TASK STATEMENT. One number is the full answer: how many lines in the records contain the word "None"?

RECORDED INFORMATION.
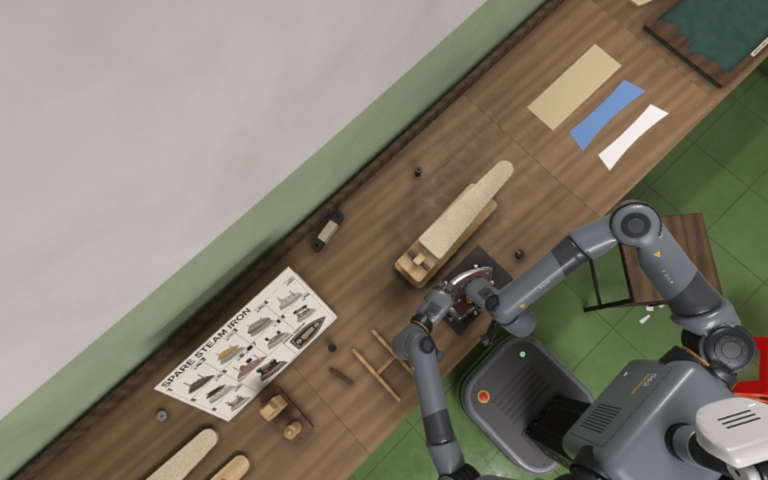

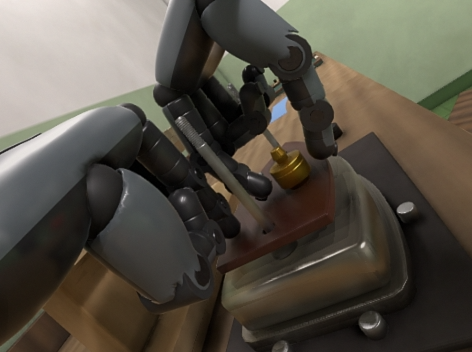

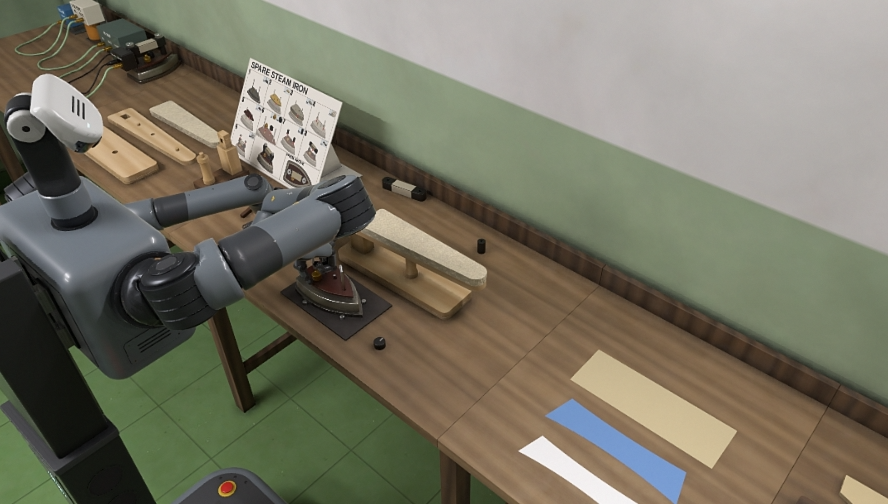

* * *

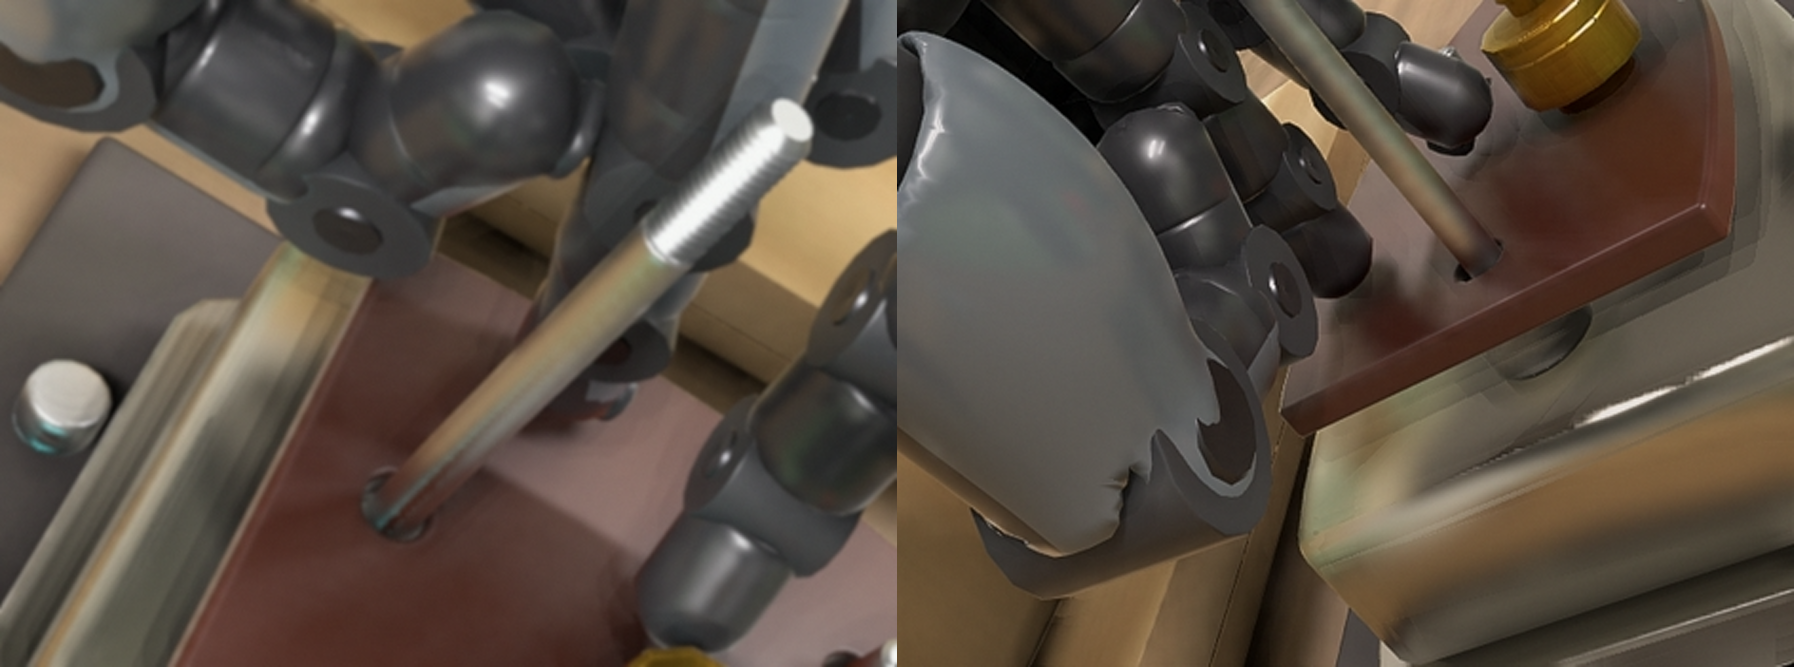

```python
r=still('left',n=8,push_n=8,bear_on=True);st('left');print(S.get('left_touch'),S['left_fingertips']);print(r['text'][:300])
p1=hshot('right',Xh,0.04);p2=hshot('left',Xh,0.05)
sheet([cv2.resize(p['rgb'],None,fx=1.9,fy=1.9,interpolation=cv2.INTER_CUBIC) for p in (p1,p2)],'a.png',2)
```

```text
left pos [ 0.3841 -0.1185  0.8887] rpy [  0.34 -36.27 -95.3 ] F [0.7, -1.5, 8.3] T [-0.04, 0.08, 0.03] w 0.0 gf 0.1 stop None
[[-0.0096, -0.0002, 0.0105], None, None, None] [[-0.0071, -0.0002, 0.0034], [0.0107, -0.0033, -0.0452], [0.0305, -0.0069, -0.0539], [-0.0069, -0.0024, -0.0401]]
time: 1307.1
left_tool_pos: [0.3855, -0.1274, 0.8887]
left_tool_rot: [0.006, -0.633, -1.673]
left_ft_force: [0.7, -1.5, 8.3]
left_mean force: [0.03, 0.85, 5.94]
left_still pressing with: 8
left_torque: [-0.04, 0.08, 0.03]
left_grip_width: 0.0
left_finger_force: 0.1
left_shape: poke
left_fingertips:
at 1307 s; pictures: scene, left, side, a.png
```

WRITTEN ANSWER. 3